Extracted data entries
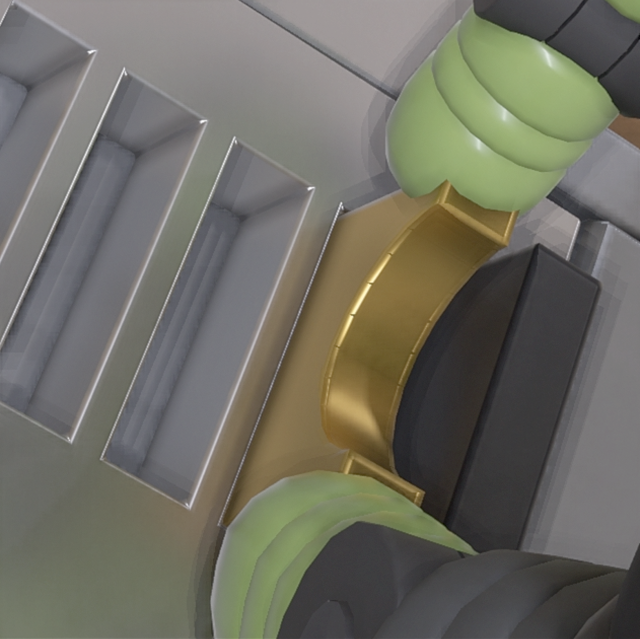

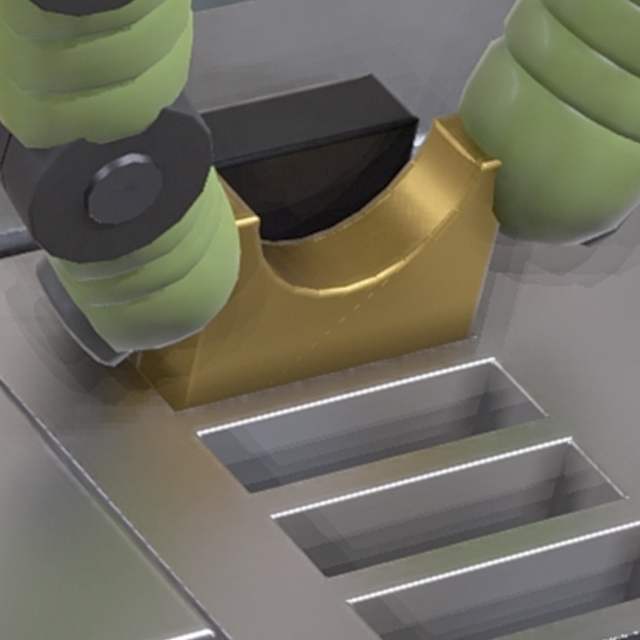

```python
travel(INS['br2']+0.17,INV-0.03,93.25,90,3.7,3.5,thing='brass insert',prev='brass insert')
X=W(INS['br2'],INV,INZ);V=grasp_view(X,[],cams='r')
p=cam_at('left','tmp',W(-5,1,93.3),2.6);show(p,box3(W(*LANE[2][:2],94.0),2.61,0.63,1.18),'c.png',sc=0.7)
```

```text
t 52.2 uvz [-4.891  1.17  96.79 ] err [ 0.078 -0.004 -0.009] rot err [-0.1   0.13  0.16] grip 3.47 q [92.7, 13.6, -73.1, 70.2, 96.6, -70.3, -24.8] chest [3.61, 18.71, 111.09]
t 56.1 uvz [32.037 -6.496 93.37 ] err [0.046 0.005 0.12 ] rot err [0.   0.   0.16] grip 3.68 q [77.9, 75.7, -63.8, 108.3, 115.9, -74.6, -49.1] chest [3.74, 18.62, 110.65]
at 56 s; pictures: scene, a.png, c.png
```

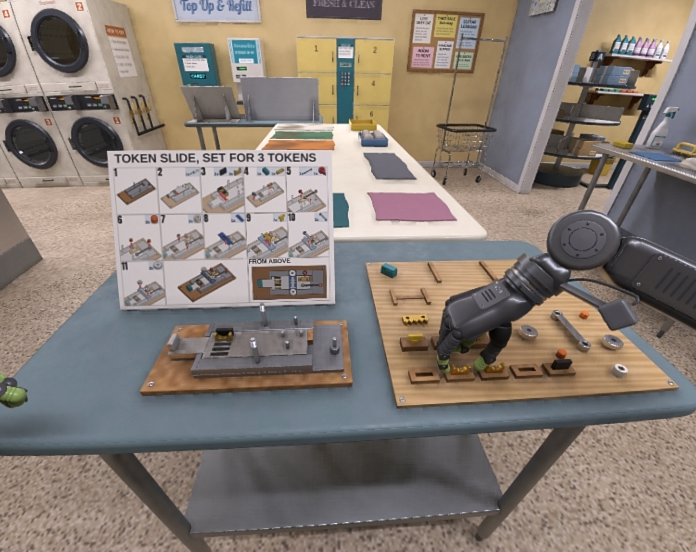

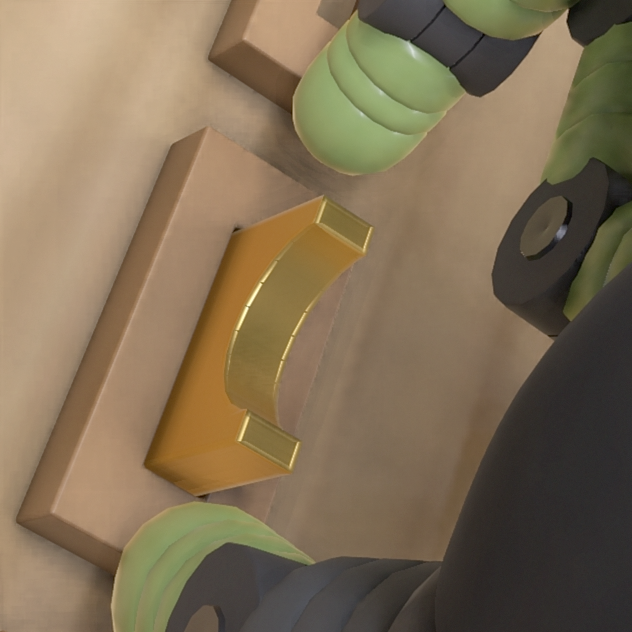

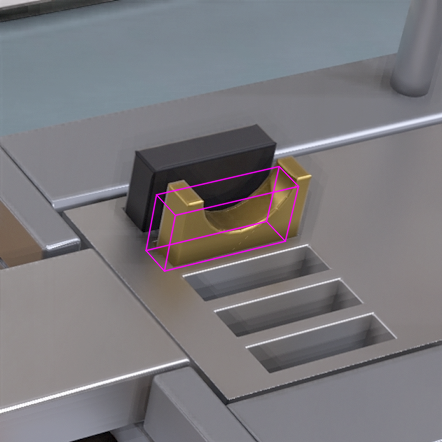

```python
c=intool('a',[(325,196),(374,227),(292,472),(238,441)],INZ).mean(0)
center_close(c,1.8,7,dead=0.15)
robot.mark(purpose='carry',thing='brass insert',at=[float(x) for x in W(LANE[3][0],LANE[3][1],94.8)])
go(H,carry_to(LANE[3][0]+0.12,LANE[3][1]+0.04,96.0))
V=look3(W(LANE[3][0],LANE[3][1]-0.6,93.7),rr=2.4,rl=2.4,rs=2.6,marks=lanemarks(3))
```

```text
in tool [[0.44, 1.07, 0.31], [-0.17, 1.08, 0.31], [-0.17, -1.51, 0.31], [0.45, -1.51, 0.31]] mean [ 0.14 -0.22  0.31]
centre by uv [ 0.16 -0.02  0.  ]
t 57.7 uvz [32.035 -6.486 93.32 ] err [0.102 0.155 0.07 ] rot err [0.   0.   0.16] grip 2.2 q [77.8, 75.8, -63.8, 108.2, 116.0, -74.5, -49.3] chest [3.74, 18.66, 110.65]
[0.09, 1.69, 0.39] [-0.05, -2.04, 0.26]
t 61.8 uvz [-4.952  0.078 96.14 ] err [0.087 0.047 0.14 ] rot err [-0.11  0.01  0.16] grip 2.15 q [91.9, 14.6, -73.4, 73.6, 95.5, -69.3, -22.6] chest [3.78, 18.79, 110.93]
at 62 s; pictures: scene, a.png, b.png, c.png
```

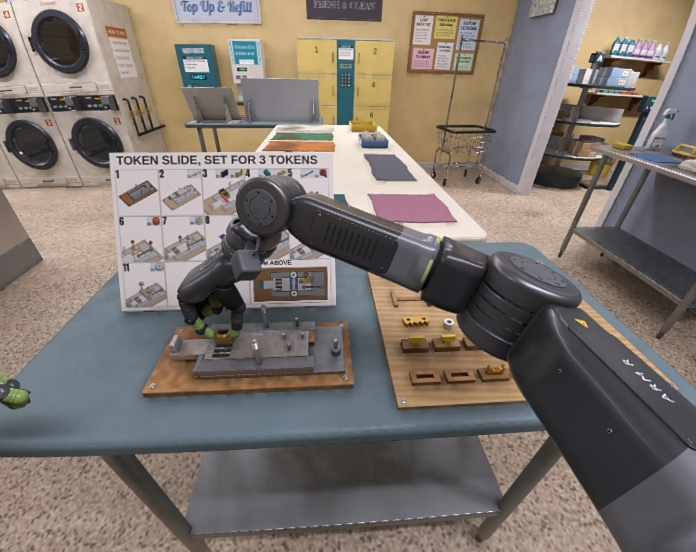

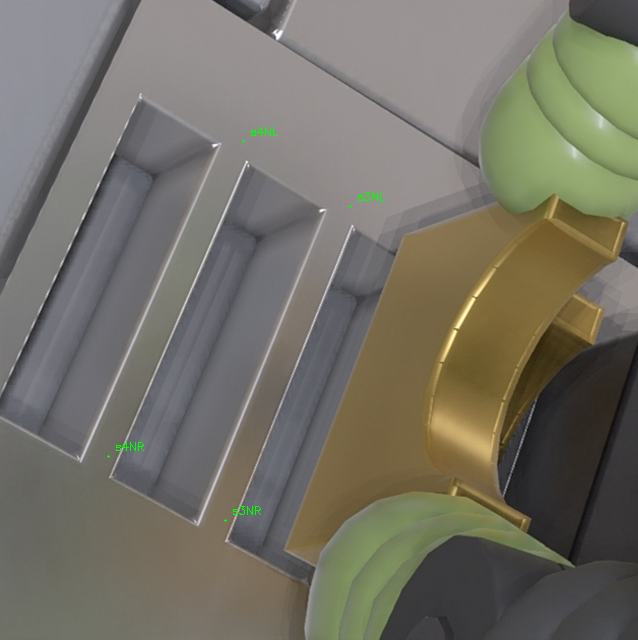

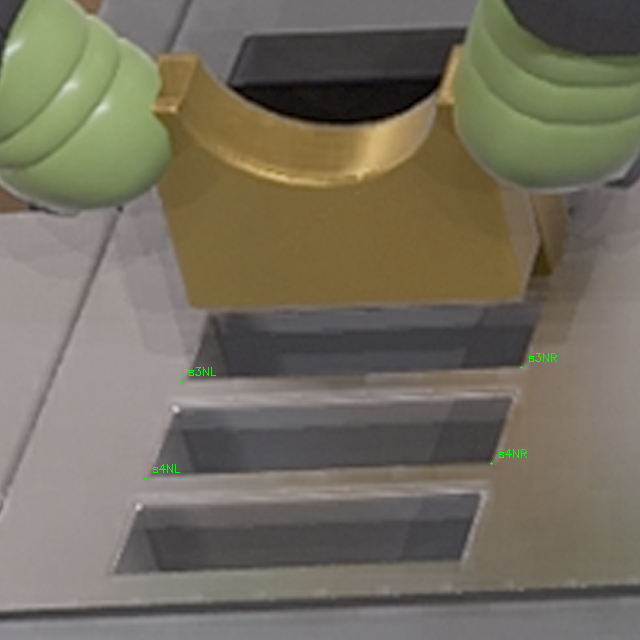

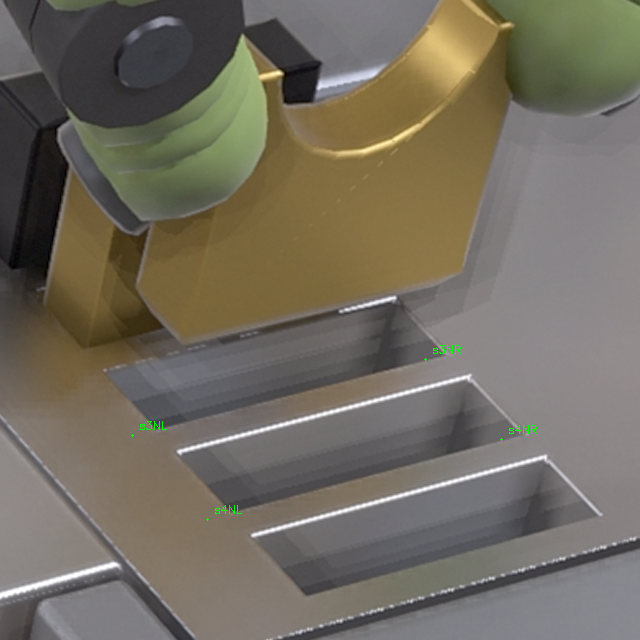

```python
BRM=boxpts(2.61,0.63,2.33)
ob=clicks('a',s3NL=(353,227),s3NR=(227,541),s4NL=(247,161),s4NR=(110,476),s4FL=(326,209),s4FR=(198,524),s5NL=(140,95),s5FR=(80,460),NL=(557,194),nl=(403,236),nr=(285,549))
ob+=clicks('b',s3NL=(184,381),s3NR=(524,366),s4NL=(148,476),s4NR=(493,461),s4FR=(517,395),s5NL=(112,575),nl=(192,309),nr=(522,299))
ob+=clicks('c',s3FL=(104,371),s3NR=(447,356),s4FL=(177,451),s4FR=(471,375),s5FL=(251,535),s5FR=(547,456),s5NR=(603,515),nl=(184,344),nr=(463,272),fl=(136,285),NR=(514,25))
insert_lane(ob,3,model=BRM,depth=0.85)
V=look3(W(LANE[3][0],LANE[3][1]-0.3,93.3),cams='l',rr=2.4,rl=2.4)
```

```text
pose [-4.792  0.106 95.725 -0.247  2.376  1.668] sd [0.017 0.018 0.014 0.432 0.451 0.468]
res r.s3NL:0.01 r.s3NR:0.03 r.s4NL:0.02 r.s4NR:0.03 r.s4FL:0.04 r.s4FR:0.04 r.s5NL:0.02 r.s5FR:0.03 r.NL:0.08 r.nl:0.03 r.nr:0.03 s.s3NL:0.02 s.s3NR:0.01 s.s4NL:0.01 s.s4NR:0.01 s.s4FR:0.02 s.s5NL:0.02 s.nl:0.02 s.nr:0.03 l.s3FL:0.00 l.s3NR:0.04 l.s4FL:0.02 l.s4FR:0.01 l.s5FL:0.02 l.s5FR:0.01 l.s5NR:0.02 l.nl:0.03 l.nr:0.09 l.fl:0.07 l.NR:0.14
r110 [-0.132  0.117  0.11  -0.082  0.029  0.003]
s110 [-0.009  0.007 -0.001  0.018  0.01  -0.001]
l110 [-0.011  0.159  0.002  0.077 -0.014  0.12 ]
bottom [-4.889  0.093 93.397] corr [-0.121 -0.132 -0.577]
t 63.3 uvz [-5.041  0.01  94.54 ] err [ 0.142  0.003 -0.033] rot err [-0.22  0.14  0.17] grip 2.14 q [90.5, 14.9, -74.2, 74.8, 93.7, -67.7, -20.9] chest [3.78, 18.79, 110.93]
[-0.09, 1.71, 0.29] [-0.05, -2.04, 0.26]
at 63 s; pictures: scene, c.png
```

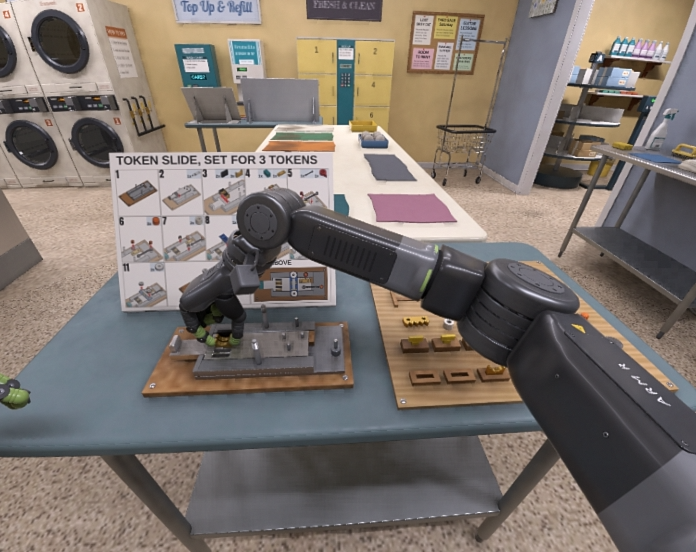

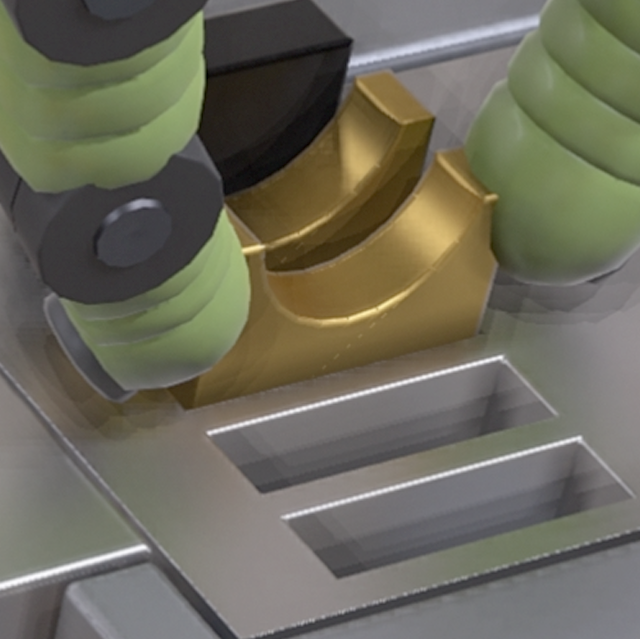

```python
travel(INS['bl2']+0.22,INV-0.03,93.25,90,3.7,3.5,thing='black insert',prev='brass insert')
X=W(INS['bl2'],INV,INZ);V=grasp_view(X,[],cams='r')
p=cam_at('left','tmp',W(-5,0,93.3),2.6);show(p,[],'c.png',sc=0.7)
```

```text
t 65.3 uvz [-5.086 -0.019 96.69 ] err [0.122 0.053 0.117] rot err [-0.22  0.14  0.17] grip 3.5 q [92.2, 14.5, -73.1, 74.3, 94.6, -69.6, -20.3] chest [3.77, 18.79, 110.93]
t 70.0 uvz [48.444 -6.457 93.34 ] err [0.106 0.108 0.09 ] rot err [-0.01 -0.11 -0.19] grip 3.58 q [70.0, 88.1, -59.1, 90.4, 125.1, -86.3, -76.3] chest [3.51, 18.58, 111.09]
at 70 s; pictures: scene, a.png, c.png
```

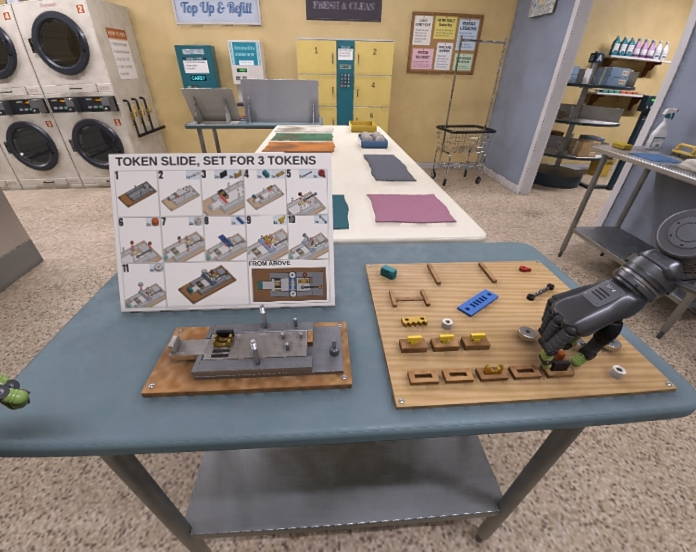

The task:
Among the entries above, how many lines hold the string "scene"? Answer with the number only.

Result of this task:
4